誕生から50年の『ガッチャマン』 コンドルのジョーが「アニソンの大王」になったワケ
『ガッチャマン』が生んだ功績とその続編たち

本作がその後のアニメ作品に与えた影響は他にもありますが、その中でもささきいさおさんがアニソン歌手としてデビューするきっかけになった点は大きいものがあると思います。
本名でもある佐々木功名義で、「和製プレスリー」と言われて歌手デビューしたささきさん。その後は役者としても活動し、その声を見込まれて声優として本作のオーディションを受けたそうです。そしてコンドルのジョー役となりました。一応、その前に洋画アニメのアフレコをしているのでデビュー作ではありません。
このジョー役がきっかけで、同じくタツノコプロ製作で当初は本作の後番組に予定されていた『新造人間キャシャーン』(1973年)で主題歌を歌うことになりました。これがささきさんのアニソンデビュー曲となります。この時、ジョーが歌っているというイメージがあるからと、歌手の名義をひらがなにしました。以降、ふたつの名前を使い分けていたそうですが、現在はひらがなで統一しているそうです。
ちなみにささきさんの妻にあたる声優の上田みゆきさんとは、続編の『II』で共演したことがきっかけで結婚したとのこと。本作がささきさんの運命を大きく変えた作品となりました。
本作は全105話、2年にわたって放送されましたが、20%近い平均視聴率の人気番組だったことから、1年の予定だったのが延長されたそうです。ちなみに1年の予定ですと、健と父であるレッドインパルスの別れがそこにあたり、あの感動的な最期は本来の予定されていた最終回だったと考えられるでしょう。
放送中からの人気番組だったことで、前述したように4年後に続編である『II』、続いて『科学忍者隊ガッチャマンF(ファイター)』(1979年)が制作されています。

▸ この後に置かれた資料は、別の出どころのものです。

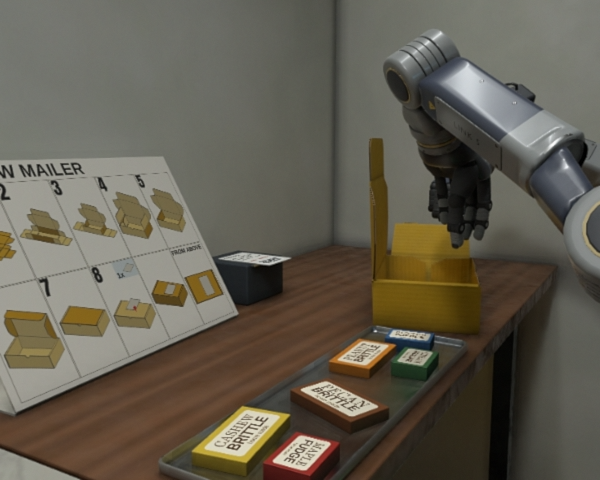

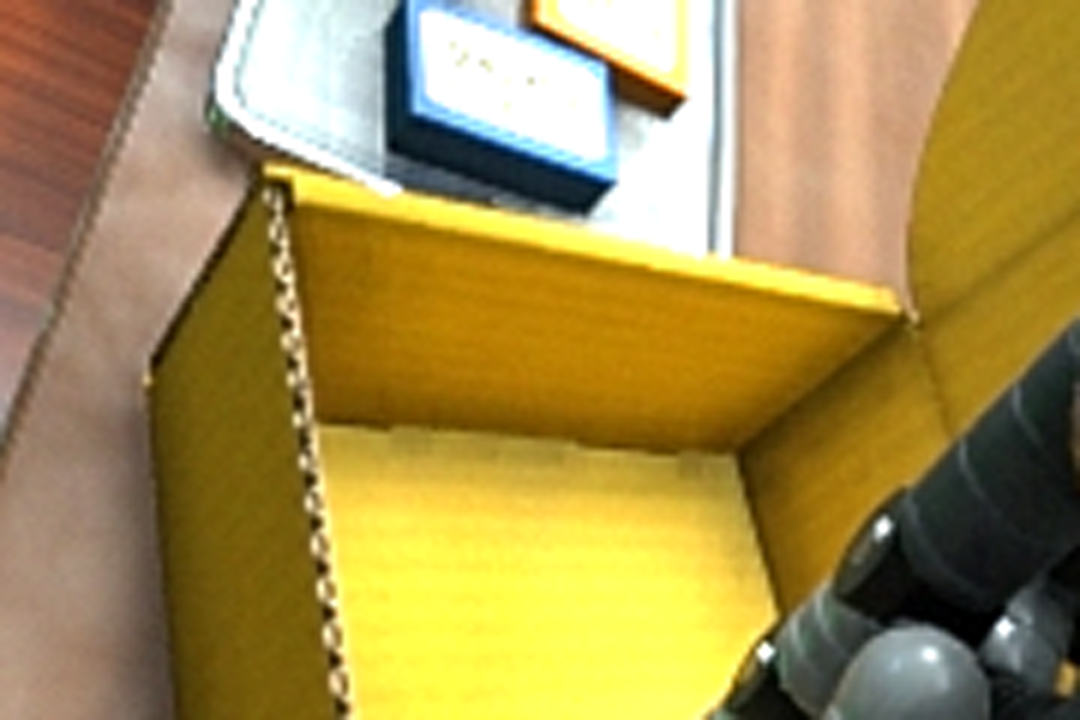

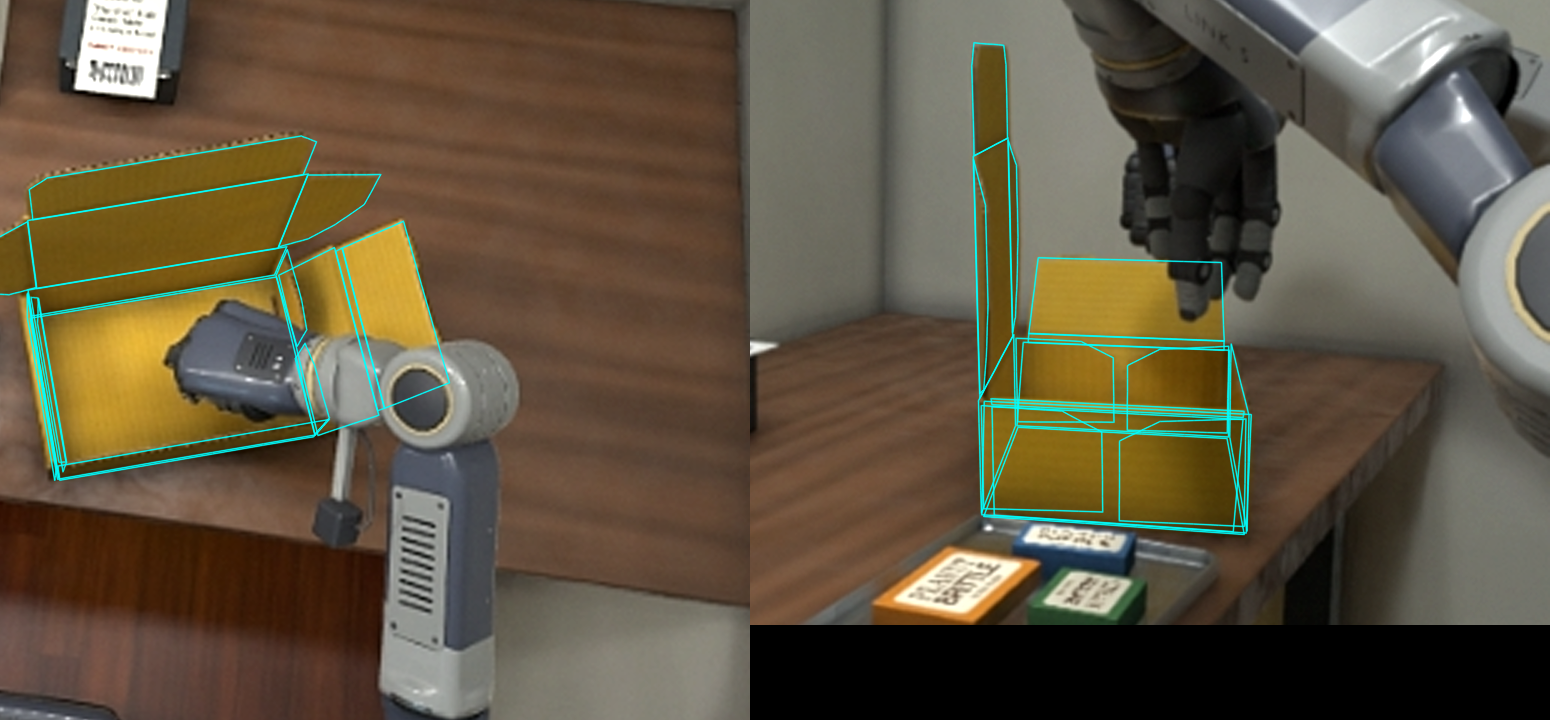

さらに、この他にも多くのリメイクとなる作品も製作されました。
1994年にはタツノコプロ創立30周年記念作品の一環として『GATCHAMAN』のタイトルでOVA作品が作られています。キャラもメカもデザインを一新され、(当時の)現代風エピソードが3本製作されています。
設定をリブートして製作されたのが、2013年に製作された『ガッチャマン クラウズ』と、第2期にあたる『ガッチャマン クラウズ インサイト』(2015年)でした。内容的には完全な別作品ですが、健の声優だった森功至さんがレギュラー出演しています。

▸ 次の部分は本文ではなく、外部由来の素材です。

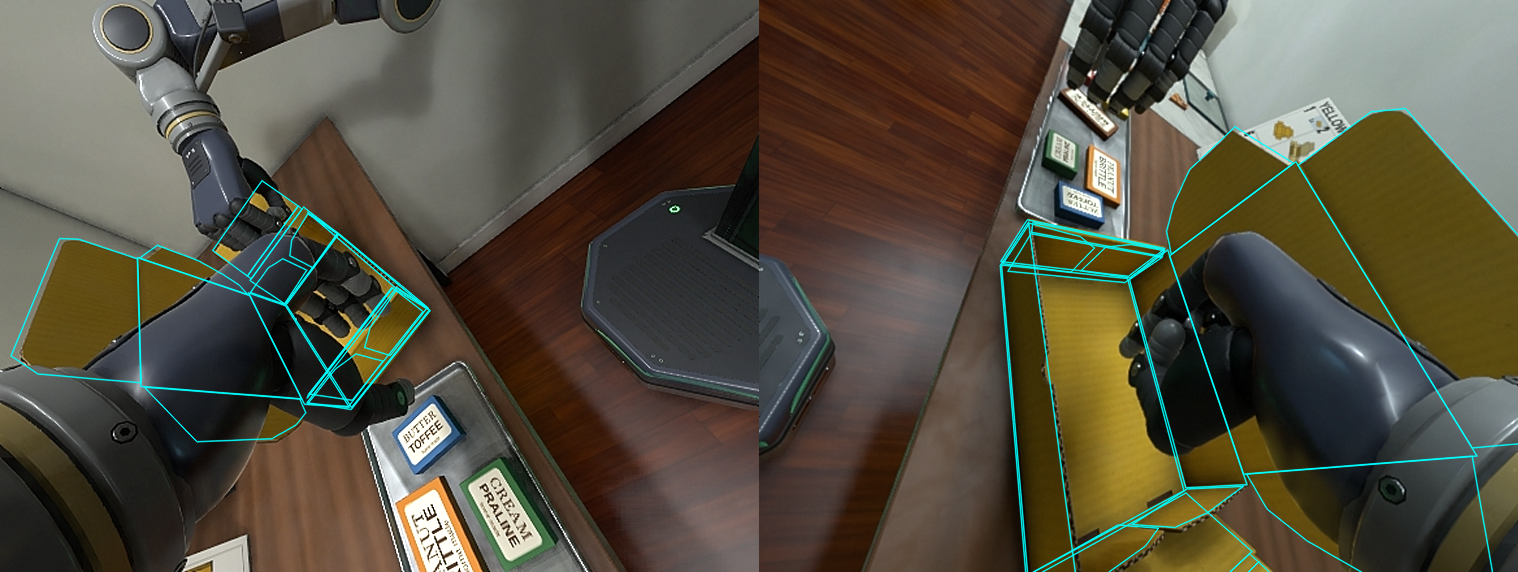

この時期に短編FLASHアニメとして情報番組『ZIP!』のコーナーで放送されていたのが、コメディ作品である『おはよう忍者隊ガッチャマン』(2011~2013年)でした。上記の2作は2013年に公開された劇場版実写映画『ガッチャマン』と同時に、「ガッチャマン復活」として企画されたものです。

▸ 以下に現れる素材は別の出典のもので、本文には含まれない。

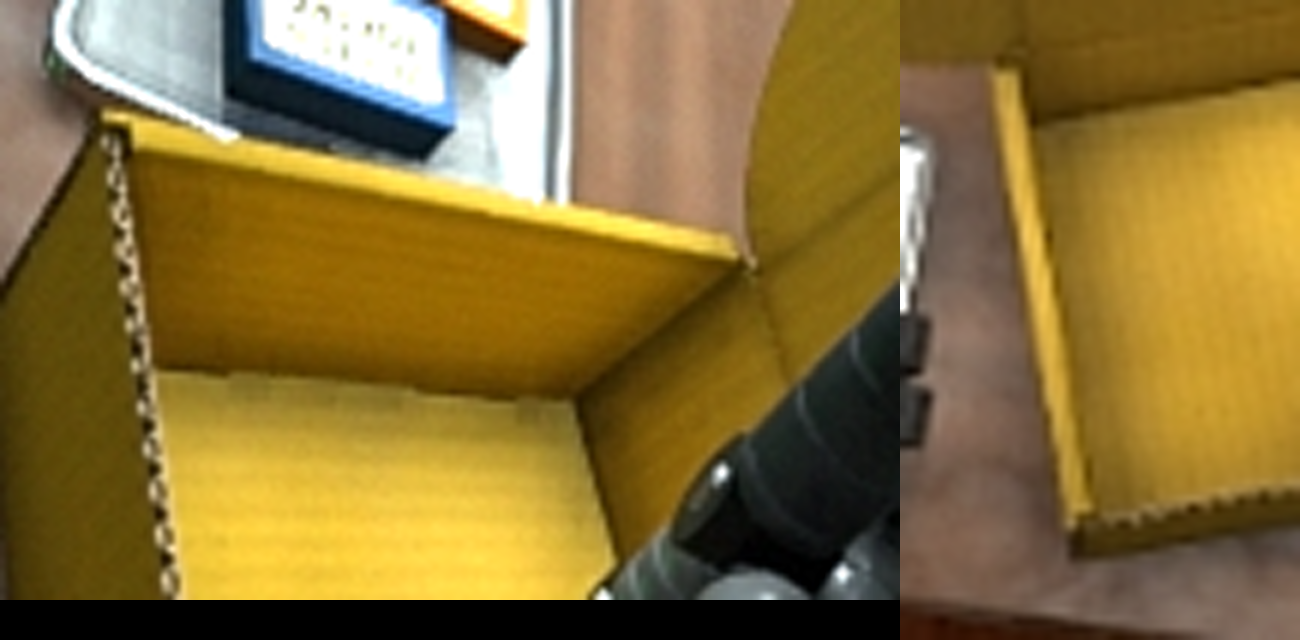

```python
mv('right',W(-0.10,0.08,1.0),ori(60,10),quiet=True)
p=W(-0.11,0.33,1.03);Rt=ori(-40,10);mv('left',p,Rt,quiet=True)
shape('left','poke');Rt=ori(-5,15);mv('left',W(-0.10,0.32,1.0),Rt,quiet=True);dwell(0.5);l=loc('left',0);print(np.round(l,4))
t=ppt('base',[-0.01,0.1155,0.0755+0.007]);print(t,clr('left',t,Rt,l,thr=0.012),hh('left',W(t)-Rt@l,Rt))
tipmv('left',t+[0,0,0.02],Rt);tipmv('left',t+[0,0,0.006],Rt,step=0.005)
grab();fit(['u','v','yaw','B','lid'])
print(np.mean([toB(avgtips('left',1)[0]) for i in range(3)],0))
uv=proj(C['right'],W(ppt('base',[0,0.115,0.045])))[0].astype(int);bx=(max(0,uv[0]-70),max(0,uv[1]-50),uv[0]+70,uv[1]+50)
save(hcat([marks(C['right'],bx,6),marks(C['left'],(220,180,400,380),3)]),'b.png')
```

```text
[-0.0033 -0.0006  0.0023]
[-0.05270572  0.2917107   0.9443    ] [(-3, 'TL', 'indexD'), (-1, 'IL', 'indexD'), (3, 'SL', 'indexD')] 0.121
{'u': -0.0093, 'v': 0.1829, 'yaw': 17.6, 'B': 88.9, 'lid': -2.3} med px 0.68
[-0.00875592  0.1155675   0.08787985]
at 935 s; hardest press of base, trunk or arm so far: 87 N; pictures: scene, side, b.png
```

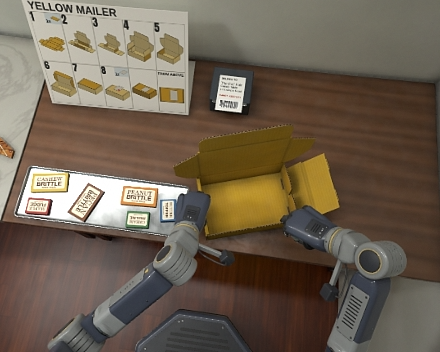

劇場版『ガッチャマン』では松坂桃李さんをはじめとして当時の有名役者が集合していますが、この作品が初めての実写版かと言うとそうではありません。2000年にNTT東日本のTVCMで、SMAPの5人が科学忍者隊に扮した姿を最初だと言う人もいるからです。
他にも1994年に製作されたOVA『タイムボカン王道復古 / ヤッターマン タツノッコン王国で同窓会だコロン』では他のタツノコキャラと共演、TVアニメ『Infini-T Force』(2017年)では健が中心的レギュラーとして登場、その劇場版『劇場版Infini-T Force/ガッチャマン さらば友よ』ではジョーと南部博士が登場しました。
このように、タツノコヒーローの代表として、さまざまな時代で活躍したガッチャマン。今でも熱烈なファンの多い名作です。またいつの日にか、新たな姿をしたガッチャマンが我々の前に現れるかもしれません。